SAN FRANCISCO - Denard Span isn’t having a great season, not by his standards. But the 32-year-old outfielder is healthy again after an agonizing 2015 with the Nationals that included three different surgeries, never-ending rehab and then the uncertainty that accompanied that once he hit free agency last fall.
So as he prepares to face his former club this weekend, Span has come to appreciate the opportunity he was given by the Giants, who despite his health questions over the winter were willing to offer him a three-year, $31 million contract.
“It feels good,” he said this afternoon at AT&T Park. “It feels good just to be back doing what I love doing. Last year was probably one of the worst years of my career. I’ve never had any injuries like that. So I’m just happy to be on the field doing what I do, helping this team win.”

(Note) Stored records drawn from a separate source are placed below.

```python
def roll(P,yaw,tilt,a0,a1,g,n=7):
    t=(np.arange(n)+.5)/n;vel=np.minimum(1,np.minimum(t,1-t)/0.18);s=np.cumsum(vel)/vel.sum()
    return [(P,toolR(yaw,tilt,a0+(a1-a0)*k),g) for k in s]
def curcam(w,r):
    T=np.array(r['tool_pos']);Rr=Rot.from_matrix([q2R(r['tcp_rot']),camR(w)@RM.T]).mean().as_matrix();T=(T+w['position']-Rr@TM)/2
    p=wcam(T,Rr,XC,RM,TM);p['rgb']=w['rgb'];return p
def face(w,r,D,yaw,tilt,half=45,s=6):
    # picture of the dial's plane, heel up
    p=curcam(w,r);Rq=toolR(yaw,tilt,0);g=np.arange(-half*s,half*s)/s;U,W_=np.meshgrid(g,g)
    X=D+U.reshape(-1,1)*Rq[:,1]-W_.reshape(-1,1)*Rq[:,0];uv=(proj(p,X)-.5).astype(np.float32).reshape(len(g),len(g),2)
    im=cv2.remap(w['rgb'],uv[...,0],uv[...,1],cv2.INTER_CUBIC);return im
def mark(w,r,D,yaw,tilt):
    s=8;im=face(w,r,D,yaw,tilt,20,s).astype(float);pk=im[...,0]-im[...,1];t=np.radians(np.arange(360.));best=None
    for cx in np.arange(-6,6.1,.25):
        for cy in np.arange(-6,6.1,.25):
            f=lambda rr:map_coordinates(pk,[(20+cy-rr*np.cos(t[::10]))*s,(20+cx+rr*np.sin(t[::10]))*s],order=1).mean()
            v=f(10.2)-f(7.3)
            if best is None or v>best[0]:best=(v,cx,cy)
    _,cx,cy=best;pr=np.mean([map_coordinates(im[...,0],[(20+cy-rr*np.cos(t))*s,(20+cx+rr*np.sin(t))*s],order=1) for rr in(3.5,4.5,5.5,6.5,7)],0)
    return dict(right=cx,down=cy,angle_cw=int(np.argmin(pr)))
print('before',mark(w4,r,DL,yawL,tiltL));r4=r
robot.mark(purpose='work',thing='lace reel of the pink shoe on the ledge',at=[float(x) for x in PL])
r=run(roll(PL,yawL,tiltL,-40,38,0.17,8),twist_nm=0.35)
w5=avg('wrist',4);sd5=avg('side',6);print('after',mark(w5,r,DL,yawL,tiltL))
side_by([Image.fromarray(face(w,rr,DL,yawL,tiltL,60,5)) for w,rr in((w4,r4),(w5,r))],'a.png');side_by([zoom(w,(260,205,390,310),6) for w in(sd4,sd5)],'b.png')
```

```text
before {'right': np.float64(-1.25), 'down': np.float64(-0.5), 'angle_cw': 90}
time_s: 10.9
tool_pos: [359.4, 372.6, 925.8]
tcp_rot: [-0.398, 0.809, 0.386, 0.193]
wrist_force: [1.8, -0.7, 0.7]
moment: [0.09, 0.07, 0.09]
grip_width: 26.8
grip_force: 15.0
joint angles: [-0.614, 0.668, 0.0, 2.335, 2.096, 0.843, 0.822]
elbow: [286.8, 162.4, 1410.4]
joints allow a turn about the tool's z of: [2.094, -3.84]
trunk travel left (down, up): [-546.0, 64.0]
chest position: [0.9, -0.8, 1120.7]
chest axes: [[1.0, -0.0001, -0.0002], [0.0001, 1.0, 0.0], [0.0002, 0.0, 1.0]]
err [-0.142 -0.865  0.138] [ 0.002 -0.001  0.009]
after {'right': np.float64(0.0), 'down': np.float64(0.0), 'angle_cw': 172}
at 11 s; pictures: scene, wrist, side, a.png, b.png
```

A key part of the Nationals’ 2013 and 2014 clubs, Span was counted on to do it again last season. But offseason surgery for a sports hernia set in motion a chain of events that led to more injuries to the other side of his abdomen, his back and then his hip.

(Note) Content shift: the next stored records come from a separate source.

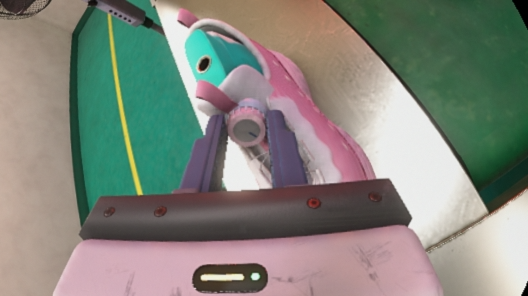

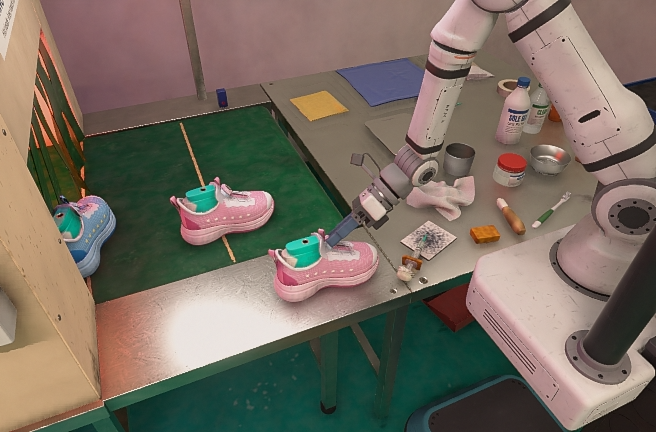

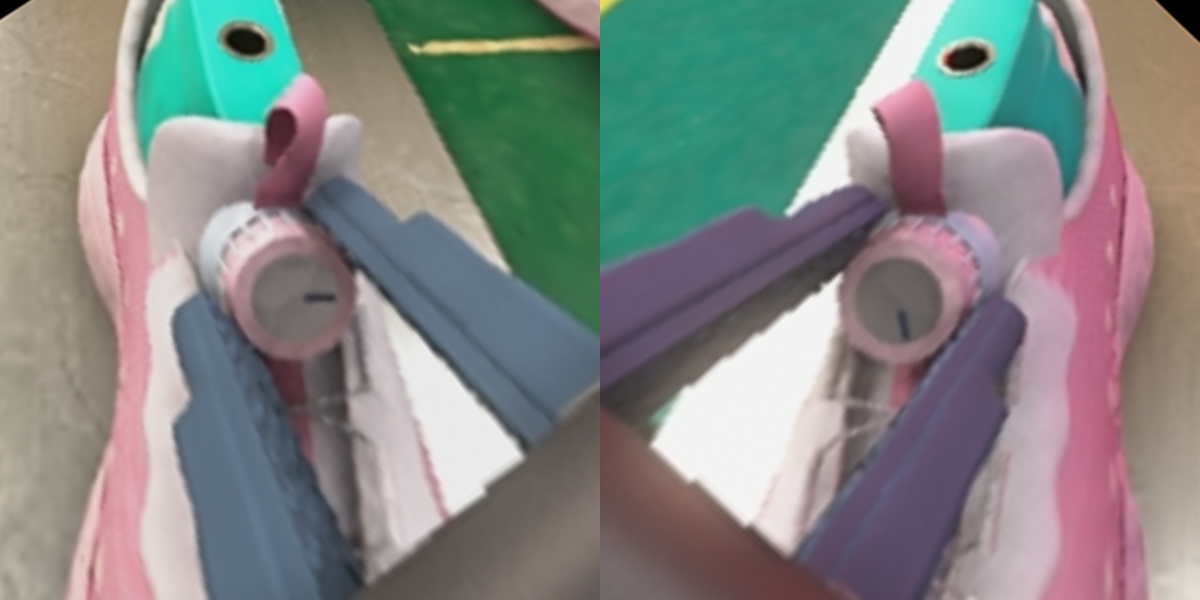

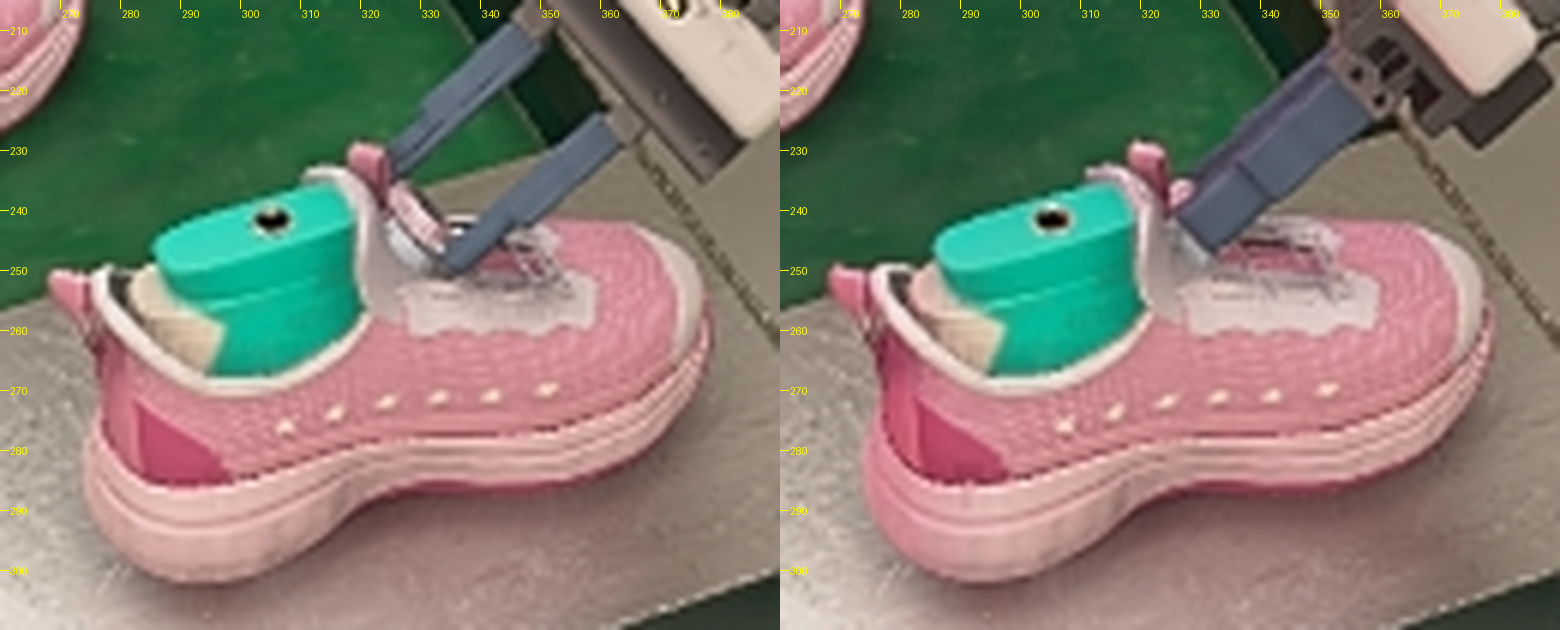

Span wound up playing in only 61 games, and though he still managed to hit .301 with a .365 on-base percentage, he never felt close to 100 percent healthy and admits now that he pushed himself too hard to return from those injuries, in part because he knew he was in a contract year.

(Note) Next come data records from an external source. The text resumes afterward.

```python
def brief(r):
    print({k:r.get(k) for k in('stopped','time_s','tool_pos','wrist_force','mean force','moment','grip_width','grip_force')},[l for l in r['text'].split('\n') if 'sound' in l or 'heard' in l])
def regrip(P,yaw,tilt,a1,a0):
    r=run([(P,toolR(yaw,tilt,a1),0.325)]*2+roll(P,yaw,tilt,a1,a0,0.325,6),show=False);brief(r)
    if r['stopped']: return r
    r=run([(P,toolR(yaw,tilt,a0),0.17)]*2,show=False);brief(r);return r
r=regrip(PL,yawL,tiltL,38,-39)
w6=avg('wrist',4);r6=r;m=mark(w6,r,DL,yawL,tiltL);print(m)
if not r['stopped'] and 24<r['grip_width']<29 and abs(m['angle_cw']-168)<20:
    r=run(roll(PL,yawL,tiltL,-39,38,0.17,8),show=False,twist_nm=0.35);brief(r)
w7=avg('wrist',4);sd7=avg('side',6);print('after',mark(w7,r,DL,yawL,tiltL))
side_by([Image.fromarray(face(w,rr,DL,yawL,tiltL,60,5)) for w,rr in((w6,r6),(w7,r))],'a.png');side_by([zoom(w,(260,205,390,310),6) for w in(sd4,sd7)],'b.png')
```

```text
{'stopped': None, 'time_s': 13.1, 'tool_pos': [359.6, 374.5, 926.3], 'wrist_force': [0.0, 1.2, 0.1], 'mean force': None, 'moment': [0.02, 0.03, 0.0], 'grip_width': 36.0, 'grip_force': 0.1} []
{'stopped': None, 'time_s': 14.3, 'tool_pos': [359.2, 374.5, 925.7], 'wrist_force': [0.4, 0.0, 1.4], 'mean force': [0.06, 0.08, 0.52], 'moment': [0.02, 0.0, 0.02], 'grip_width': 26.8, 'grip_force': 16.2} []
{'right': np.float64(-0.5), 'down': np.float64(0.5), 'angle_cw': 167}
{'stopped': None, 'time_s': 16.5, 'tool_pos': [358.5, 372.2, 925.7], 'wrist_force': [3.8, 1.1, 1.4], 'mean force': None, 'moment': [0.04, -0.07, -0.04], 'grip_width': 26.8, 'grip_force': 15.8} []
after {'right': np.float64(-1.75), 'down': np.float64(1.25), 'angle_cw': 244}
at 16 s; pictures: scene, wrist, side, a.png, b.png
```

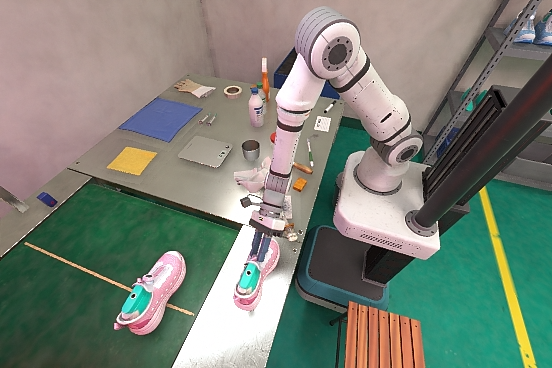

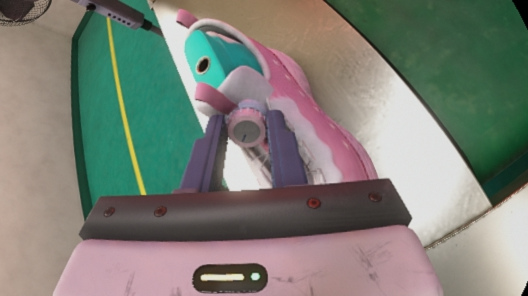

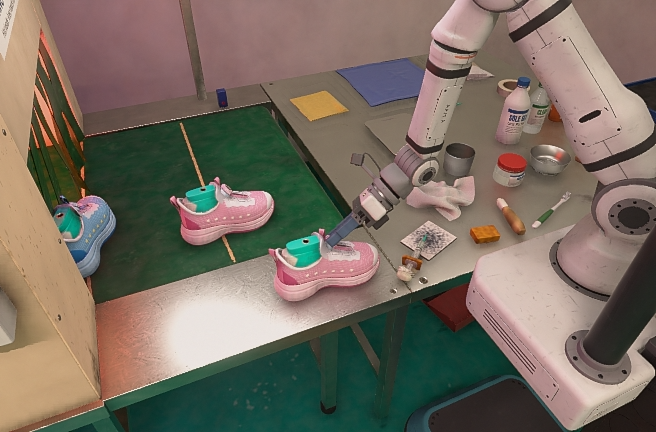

When the season ended, with Span forced to watch the Nationals’ September meltdown from his home in Tampa while recovering from surgery to repair a torn labrum in his hip, he was left to wonder where he’d be playing in 2016, whether the Nats would remain interested or whether he’d be looking elsewhere.
“I didn’t know what was going to happen,” he said. “I was just so distraught. I was just in a bad place, just being hurt. And just the state of the team as well. I hoped that I was maybe going to get an opportunity to come back. But I wasn’t sure. There was a lot of uncertainty with free agency. So I wasn’t sure.”
The Nationals, like most teams, weren’t willing to make a significant commitment to Span before he made a full recovery from his September hip surgery, which required six months to recover. The Giants, though, were convinced in Span’s recovery enough to make the three-year offer, and he couldn’t refuse that.
“That was a blessing,” he said. “It definitely caught me off-guard. I’ll be honest with you: There were a lot of teams that called. They didn’t want to go long-term, but there were a lot of teams that wanted to do one-year and two-year deals. But San Francisco, they stepped up. They took a chance on me. I’m just happy that I have been able to be healthy to this point. I’ve played more games this year than I did last year. I just look forward to continuing to progress.”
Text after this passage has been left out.